As Electro Optics turns 50 in 2018, experts across industry and academia review the current state of the photonics industry and highlight what needs to happen for the field to prosper over the next five decades
The spectroscopy market is headed towards chip-sized devices and automated production; however, skilled workers are crucial for enabling this, says Benno Oderkerk, director and founder of Avantes
How does spectroscopy differ now to your predictions when Avantes first formed?

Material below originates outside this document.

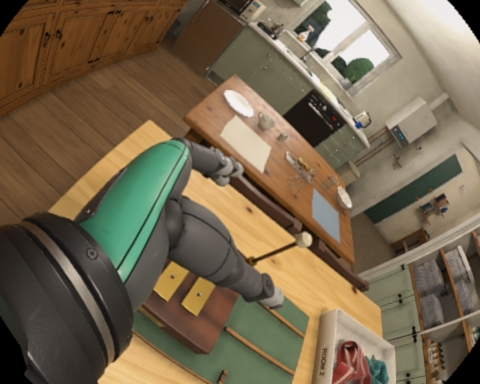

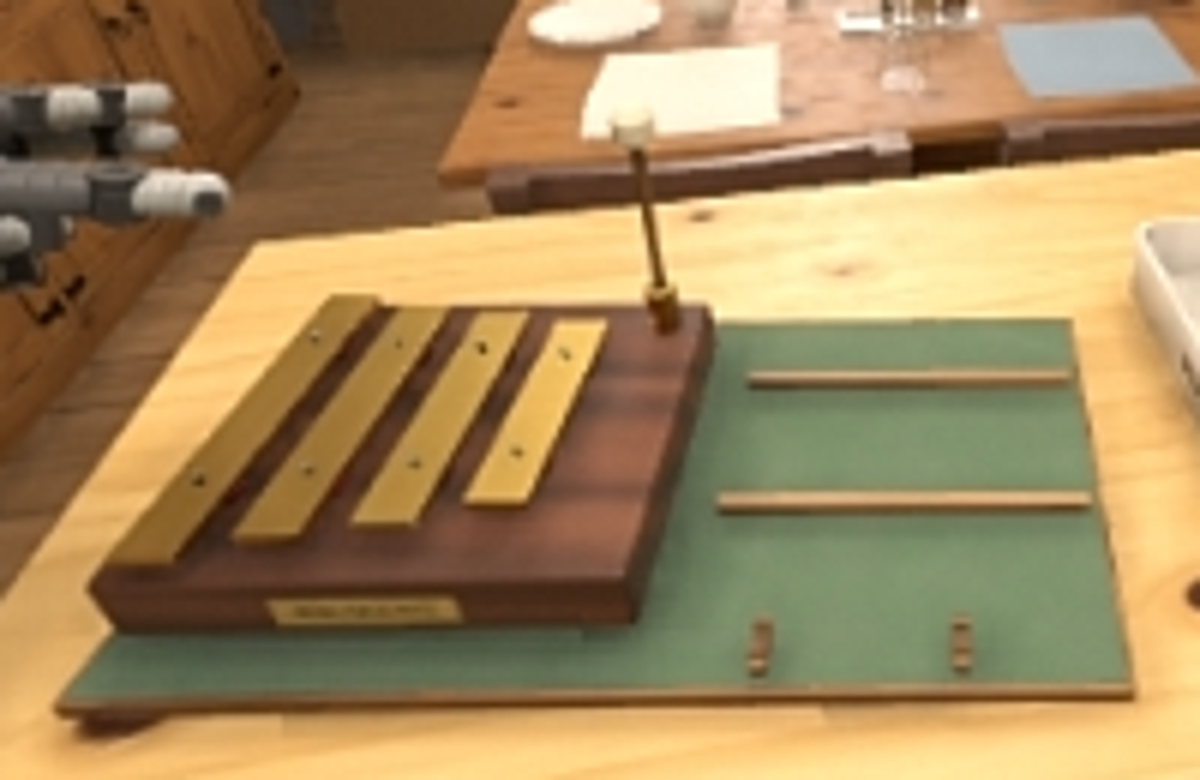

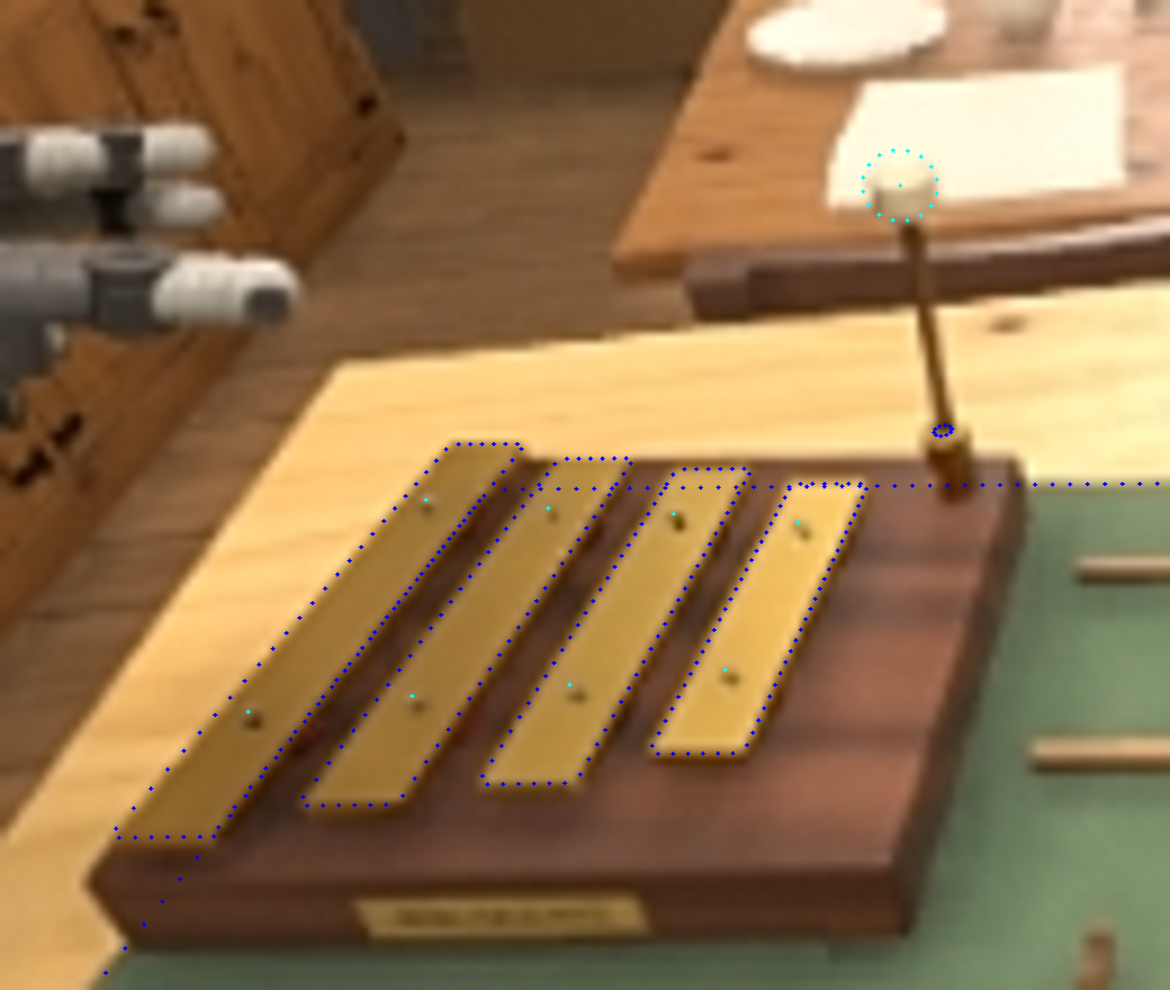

When we started the company 23 years ago (1994), because of my background in sensor technology I believed that, in the end, a spectrometer would be nothing other than a smart sensor.
It took over 20 years, but what you see now is that spectroscopy is becoming a very common technology being applied in many different application fields as a kind of smart sensor.

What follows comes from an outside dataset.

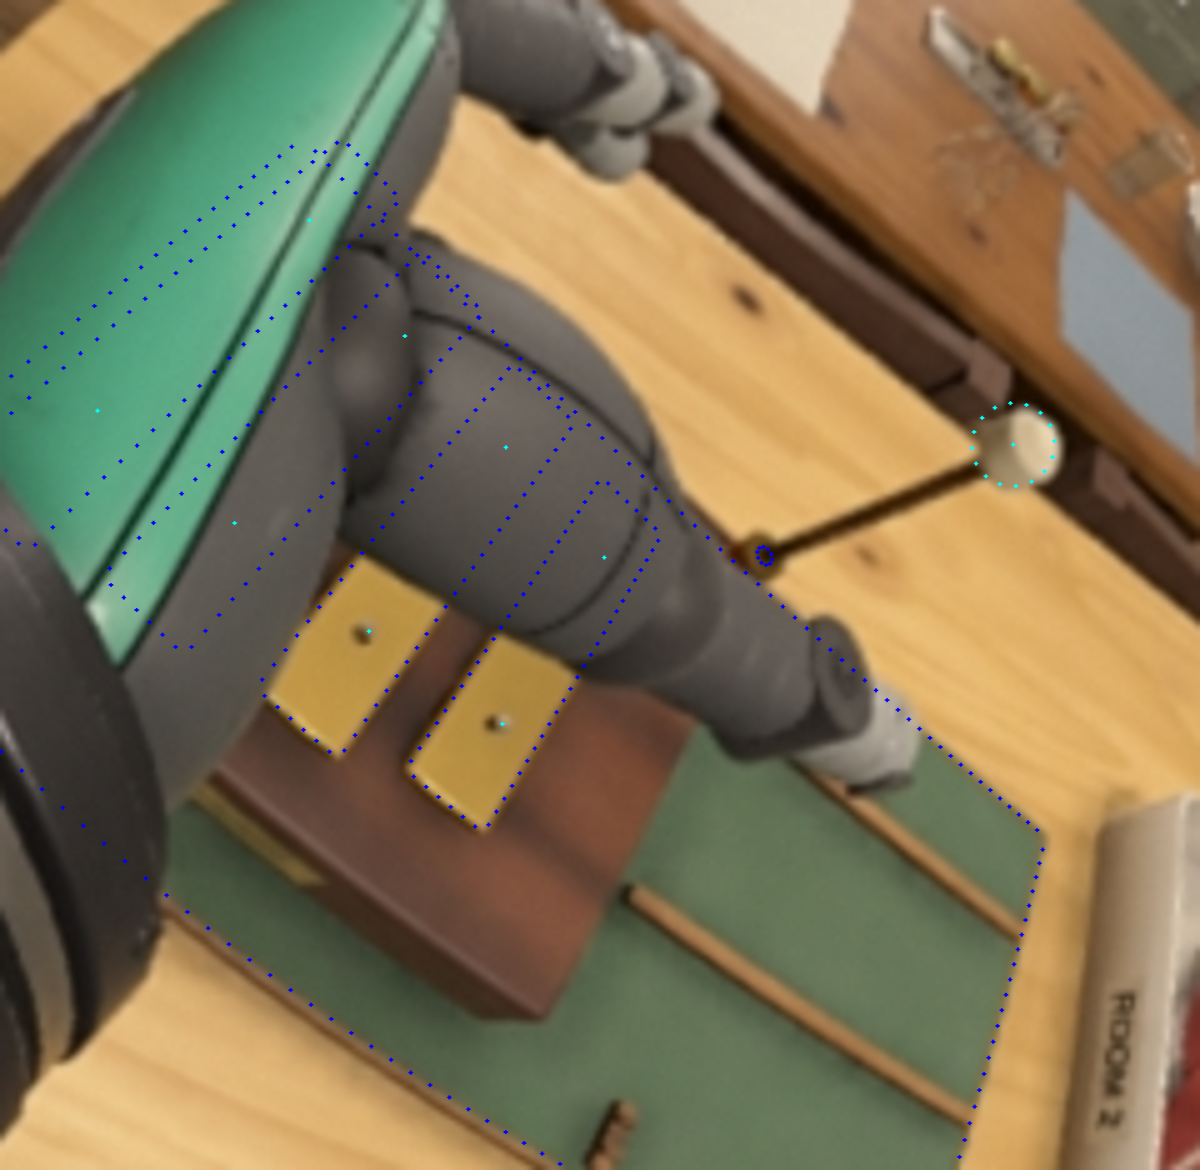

When we first entered the field of spectroscopy, spectrometers were large, benchtop laboratory instruments. Then, around 10 to 12 years ago, they became smaller, handheld devices that allowed scientists to take the lab to the sample. At first, it was a case of trying to convince – mainly the scientific world – that these portable instruments could work almost as well as the larger laboratory spectrometers. Nowadays, the questions are completely different. People want to push the technology further – for example they want to integrate spectrometers onto a tractor, or for it to be robust enough to work in an automotive production environment.
So, it took quite a while for the handheld technology to be accepted. Then it took another period of time before spectroscopy was accepted as a ‘smart sensor’.
How has the operation of Avantes adapted to these technology developments?
For Avantes there have been huge changes. We used to build our spectrometers in a very manual way, but nowadays we are focused on automated production techniques. So, we have robotic-type systems for producing spectrometers, because we cannot get employees trained fast enough to sustain our growth. The whole production area for Avantes is completely different to what it was even three or four years ago.
In the next three or four years, the challenges will be mainly in optimising our production process to build spectrometers automatically.
What will be the most significant developments in spectroscopy?
What we already see now is what are called ‘fit for use’ devices, so tiny devices that are small enough to be integrated onto a chip. This introduces a whole new field of applications. You can imagine these kinds of sensors in wearable devices – like in a watch – or integrated into a phone.
These chips would need to be at the right price point ($5-10) in order to realise these types of devices, but then you could use them for all kinds of uses – for example health and environmental monitoring and food sensing. These kinds of applications will become available to the consumer market once spectrometers reach the right size and cost.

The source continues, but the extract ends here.